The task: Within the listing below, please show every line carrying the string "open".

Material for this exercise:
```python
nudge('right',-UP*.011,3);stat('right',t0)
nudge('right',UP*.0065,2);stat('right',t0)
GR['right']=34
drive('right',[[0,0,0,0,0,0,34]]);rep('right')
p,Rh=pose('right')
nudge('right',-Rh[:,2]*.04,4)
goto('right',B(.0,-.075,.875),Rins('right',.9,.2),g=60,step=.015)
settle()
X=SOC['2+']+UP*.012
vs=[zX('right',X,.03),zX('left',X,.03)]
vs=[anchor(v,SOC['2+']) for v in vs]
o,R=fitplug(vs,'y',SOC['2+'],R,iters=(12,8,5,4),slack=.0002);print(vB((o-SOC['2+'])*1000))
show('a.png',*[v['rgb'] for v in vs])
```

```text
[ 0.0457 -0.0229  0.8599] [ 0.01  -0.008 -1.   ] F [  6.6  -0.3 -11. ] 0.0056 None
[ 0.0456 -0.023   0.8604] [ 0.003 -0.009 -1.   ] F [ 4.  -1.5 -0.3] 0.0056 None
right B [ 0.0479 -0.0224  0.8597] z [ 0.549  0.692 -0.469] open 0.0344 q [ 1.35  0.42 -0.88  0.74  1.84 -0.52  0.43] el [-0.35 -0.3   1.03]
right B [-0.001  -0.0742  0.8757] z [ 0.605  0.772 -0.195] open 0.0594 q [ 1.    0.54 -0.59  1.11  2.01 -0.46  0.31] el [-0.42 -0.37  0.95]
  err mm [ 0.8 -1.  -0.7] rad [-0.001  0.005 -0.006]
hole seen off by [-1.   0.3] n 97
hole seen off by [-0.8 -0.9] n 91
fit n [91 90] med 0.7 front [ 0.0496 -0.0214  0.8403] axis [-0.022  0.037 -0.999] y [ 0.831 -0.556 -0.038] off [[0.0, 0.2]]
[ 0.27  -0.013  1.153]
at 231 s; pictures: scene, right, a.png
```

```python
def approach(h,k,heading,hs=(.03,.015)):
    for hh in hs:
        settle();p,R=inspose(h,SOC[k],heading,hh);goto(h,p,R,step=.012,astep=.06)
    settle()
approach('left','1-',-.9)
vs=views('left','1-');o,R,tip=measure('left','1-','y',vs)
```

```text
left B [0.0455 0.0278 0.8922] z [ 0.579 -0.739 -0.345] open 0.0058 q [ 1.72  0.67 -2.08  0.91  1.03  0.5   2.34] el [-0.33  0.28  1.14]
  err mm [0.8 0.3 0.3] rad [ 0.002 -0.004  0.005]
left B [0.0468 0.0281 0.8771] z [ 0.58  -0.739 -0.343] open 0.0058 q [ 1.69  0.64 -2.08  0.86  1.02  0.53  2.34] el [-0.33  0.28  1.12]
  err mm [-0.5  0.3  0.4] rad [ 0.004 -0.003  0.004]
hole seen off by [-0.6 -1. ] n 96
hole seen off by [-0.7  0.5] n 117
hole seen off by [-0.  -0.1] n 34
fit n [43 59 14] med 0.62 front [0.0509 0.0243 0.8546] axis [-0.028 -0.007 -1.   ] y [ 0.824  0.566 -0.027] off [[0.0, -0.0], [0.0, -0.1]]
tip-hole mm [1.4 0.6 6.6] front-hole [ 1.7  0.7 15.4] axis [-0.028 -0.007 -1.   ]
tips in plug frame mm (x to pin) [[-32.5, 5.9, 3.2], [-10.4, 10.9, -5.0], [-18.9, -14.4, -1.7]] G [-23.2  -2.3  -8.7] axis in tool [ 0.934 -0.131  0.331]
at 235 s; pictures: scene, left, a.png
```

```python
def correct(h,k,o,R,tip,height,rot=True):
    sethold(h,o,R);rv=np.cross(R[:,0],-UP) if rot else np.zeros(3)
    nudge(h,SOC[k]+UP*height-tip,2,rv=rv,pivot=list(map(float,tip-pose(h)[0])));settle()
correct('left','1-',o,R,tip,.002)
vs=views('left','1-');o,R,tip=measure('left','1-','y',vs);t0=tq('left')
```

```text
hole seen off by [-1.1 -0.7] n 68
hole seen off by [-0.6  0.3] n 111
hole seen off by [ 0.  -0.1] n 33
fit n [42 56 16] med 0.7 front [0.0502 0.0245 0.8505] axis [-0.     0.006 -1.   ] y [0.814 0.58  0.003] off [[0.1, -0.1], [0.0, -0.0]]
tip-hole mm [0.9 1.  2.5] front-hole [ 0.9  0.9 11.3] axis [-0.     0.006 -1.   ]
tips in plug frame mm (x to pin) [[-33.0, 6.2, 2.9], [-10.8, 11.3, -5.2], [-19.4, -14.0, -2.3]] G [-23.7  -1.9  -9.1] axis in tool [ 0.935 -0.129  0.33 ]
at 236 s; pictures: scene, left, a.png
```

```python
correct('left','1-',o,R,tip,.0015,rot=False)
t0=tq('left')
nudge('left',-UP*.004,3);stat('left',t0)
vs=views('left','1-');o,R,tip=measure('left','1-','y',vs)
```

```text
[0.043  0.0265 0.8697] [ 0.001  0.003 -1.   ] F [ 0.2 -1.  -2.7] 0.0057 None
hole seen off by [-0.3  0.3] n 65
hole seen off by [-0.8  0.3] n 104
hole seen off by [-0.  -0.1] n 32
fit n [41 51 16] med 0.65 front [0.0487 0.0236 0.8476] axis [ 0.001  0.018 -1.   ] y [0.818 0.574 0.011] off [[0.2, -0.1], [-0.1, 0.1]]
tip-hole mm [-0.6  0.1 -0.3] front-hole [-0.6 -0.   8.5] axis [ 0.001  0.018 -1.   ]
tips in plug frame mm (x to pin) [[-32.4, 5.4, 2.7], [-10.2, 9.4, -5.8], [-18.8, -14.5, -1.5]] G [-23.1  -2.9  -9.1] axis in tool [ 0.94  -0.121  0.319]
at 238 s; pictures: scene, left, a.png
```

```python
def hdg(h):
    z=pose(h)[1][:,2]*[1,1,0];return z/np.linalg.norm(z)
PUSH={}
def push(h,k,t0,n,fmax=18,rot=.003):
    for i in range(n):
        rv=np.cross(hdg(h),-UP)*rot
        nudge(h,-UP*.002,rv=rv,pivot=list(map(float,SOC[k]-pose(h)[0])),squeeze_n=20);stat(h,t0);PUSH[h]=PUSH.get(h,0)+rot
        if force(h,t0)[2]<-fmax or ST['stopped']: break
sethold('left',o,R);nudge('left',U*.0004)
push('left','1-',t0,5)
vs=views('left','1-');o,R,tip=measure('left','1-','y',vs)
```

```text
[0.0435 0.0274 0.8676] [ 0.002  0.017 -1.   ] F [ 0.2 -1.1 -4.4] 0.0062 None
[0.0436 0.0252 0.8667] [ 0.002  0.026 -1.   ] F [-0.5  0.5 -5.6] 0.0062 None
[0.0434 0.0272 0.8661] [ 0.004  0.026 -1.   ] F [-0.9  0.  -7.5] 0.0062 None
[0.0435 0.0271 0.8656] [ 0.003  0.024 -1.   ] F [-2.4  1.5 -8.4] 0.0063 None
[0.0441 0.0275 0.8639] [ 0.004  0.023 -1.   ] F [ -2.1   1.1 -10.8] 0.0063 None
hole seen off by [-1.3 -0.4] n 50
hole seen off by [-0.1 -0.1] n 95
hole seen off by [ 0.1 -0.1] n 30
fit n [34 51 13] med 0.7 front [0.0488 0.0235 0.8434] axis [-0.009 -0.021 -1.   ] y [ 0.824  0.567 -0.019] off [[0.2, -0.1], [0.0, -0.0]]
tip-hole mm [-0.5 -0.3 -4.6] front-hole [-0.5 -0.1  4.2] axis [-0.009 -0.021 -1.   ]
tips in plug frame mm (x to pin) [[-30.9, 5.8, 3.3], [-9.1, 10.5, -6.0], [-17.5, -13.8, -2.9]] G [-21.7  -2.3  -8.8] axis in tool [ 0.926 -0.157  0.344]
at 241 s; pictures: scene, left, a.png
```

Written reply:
right B [ 0.0479 -0.0224  0.8597] z [ 0.549  0.692 -0.469] open 0.0344 q [ 1.35  0.42 -0.88  0.74  1.84 -0.52  0.43] el [-0.35 -0.3   1.03]
right B [-0.001  -0.0742  0.8757] z [ 0.605  0.772 -0.195] open 0.0594 q [ 1.    0.54 -0.59  1.11  2.01 -0.46  0.31] el [-0.42 -0.37  0.95]
left B [0.0455 0.0278 0.8922] z [ 0.579 -0.739 -0.345] open 0.0058 q [ 1.72  0.67 -2.08  0.91  1.03  0.5   2.34] el [-0.33  0.28  1.14]
left B [0.0468 0.0281 0.8771] z [ 0.58  -0.739 -0.343] open 0.0058 q [ 1.69  0.64 -2.08  0.86  1.02  0.53  2.34] el [-0.33  0.28  1.12]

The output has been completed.